The World Bank has unveiled a detailed roadmap aimed at helping countries in sub-Saharan Africa to address climate change and poverty.
The plan is titled the Next Generation Africa Climate Business Plan (NG-ACBP).
According to the World Bank’s plan, it urges countries to seize the opportunity to scale-up climate resilience to redouble efforts to increase energy access, grow their economies and reduce poverty and take advantage of sustainable and innovative approaches to leapfrog into greener development pathways.
As part of the plan over the next six years, the World Bank will focus on five key areas namely clean energy, food security, green and resilient cities, environmental stability and climate shocks.
The bank aims to expand integrated landscape management over 60 million hectares in 20 countries, train 10 million farmers on climate-smart agricultural approaches, increase renewable energy generation capacity from 28GW to 38GW so as to increase access to clean electricity and outfit at least 30 cities with low carbon and compact urban planning approaches.
According to the bank, 43 million additional people could be pushed below the poverty line by 2030 in sub-Saharan Africa without the rapid deployment of inclusive, climate-informed development. This is why the bank is recommending sub-Saharan African countries enact policy reforms that recognise the realities of climate change, in order to strengthen recovery.
This follows the bank investing $33 billion in 346 climate action projects in Africa over the past six years.

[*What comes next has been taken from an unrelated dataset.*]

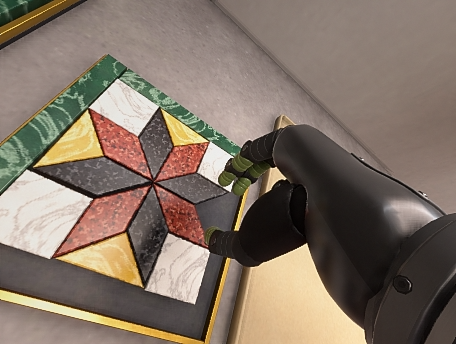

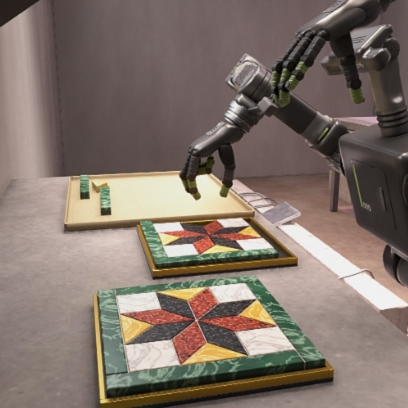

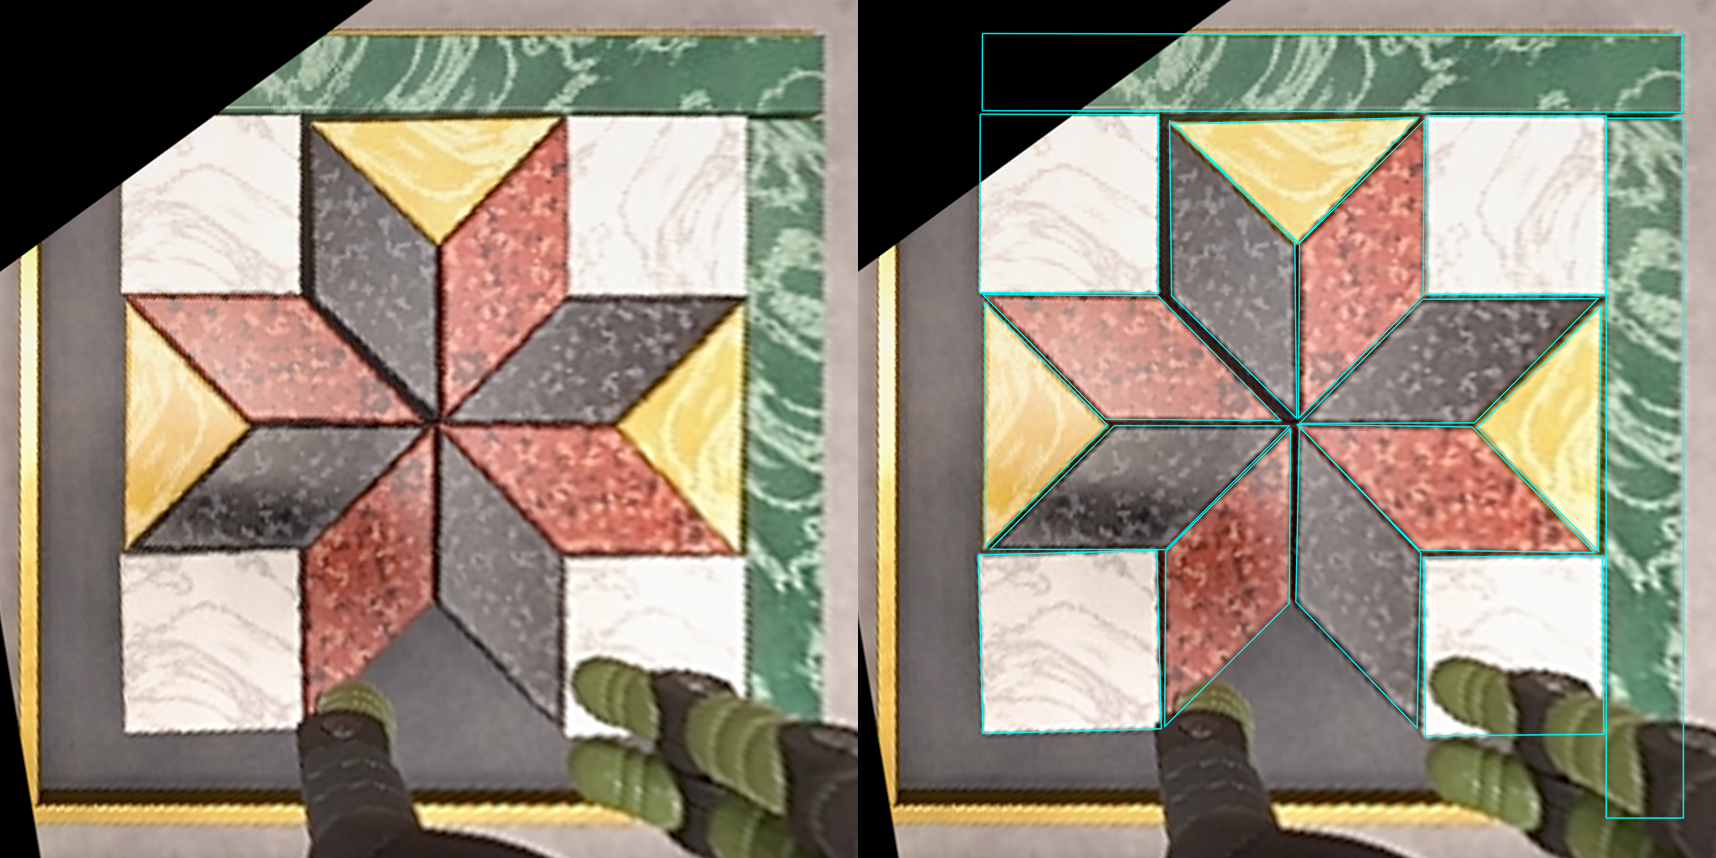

“The climate challenge cuts across every priority – poverty reduction, agriculture, job creation, women’s empowerment, fragility, and more. Countries, therefore, have to tackle it in multiple ways, including by helping cities develop in clean ways, making climate-smart agriculture practices the norm, improving clean, green, and affordable energy, and putting people and communities at the forefront in order to improve lives and protect the future.” Said Ousmane Diagana, World Bank vice president for West and Central Africa.
“Africa’s main challenge is to adapt to climate change by investing in more resilient agriculture and food systems, building infrastructure that resists extreme weather events, protecting its coastal cities, and enhancing disaster preparedness systems. At the same time, green technologies provide an opportunity for growth and job creation.” Said Hafez Ghanem, World Bank vice president for East and Southern Africa.